Maximal number of maximal subgroups Let $G$ be a finite group. I want to find an upper bound on the number of the maximal subgroups. My questions is does it possible to prove that the number of maximal subgroups of any finite group $G$ is at most $|G|^{100}$?
One can easily find that any subgroup is generated by at most $\log|G|$ elements thus the number of subgroups(in particular maximal subgroups) is at most $|G|^{\log|G|}$. 
Does it possible to improve this upper bound. 
For an abelian group the number of maximal subgroups is at most $|G|$ and in fact I do not know any example where the number of maximal subgroups is more than $|G|$.
I am almost sure that I am not the first who is asking this question I would like to know if the answer to this question is known or either this is a hard question.
 A: The document I linked to above is sufficiently striking as to warrant an answer of its own. I hope it complements the community wiki above.
As mentioned above the relevant conjecture in this area is due to Wall:

Conjecture The number of maximal subgroups of a finite group $G$ is less than the order of $G$.

This has been the subject of much study with the landmark work (until recently) being the above-cited work of Liebeck, Pyber and Shalev. In addition to the result mentioned above they show that the conjecture is true if the group $G$ is simple, up to a finite number of exceptions.
Now a quote from the linked document is relevant:

This largely directed attention to
  composite groups, where Wall in his original paper had at least shown the conjecture to be true for finite solvable groups. The key remaining cases were known to be semidirect products of a vector space V with a nearly simple finite group G acting faithfully and irreducibly on it.

It turns out that in this case Wall's conjecture implies some bounds on the cohomology groups $H^1(G,V)$. And, as the document relates, examples have now been found which violate these bounds. In particular, Wall's conjecture does not hold.
In light of this development, the bound $C|G|^{3/2}$ mentioned above, also due to Liebeck, Pyber and Shalev, assumes greater importance. Although, as the linked document mentions, it is likely that the value $3/2$ can be reduced a great deal.
One final interesting quote:

A conjecture of Aschbacker and Guralnick, not made at the conference... would
  now rise to be the main conjecture in maximal subgroup theory. (The conjecture states that it is the number of conjugacy classes of maximal subgroups that is bounded, less than the number of conjugacy classes of elements in the group.)

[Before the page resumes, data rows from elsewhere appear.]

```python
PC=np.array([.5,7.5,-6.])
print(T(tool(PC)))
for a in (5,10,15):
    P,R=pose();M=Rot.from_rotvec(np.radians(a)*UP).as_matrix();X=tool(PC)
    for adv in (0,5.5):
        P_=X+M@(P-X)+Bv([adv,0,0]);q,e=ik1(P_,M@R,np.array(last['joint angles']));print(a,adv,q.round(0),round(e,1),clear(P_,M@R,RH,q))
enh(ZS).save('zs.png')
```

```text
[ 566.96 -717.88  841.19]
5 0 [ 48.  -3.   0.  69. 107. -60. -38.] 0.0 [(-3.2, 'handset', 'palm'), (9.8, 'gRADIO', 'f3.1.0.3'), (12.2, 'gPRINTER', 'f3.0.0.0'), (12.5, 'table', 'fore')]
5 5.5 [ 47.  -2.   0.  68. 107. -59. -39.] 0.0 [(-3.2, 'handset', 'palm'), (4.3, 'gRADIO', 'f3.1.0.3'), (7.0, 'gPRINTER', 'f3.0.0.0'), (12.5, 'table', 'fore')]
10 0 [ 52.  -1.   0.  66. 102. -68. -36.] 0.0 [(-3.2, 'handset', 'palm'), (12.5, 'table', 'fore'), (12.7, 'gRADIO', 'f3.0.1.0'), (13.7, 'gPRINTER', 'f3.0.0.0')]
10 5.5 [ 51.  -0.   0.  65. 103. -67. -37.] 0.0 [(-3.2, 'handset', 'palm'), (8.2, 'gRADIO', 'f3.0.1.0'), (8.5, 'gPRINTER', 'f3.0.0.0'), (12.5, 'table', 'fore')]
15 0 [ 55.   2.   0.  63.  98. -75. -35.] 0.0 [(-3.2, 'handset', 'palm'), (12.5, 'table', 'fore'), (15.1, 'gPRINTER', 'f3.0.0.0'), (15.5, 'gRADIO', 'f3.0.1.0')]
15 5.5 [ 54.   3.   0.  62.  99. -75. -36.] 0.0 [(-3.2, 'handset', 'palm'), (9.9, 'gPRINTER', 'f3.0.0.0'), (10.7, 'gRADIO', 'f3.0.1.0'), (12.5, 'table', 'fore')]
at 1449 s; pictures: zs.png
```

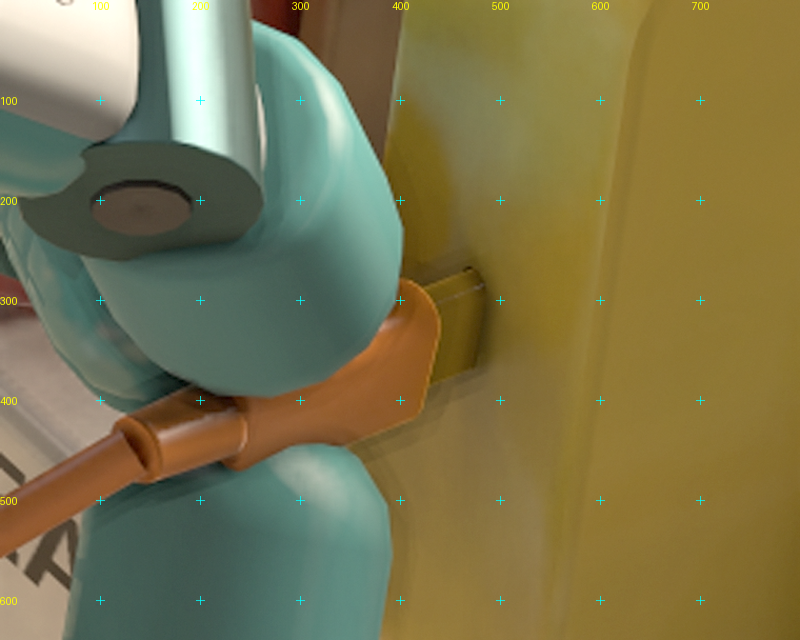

Anyone interested should definitely read this document. Not only is it interesting mathematically, it's a very engaging account of how this recent breakthrough was achieved.
A: Another extended comment. The best bound on the number of subgroups is  $|G|^{(1/4+o(1))\log_2 |G|}$ proved in http://citeseerx.ist.psu.edu/viewdoc/download?doi=10.1.1.100.913&rep=rep1&type=pdf by Borovik, Pyber and Shalev. 
For the number of maximal solvable subgroups they get $|G|^c$ for some constant. They don't estimate c but conjecture it is 1. 
Added. The survey László Pyber, Asymptotic results for simple groups and some applications. Groups and computation, II (New Brunswick, NJ, 1995), 309–327, DIMACS Ser. Discrete Math. Theoret. Comput.  Sci., 28, Amer. Math. Soc., Providence, RI, 1997 claims there is a bound of the form $|G|^c$ for any group G on maximal subgroups but c is not described. It is conjectured c=1 will do.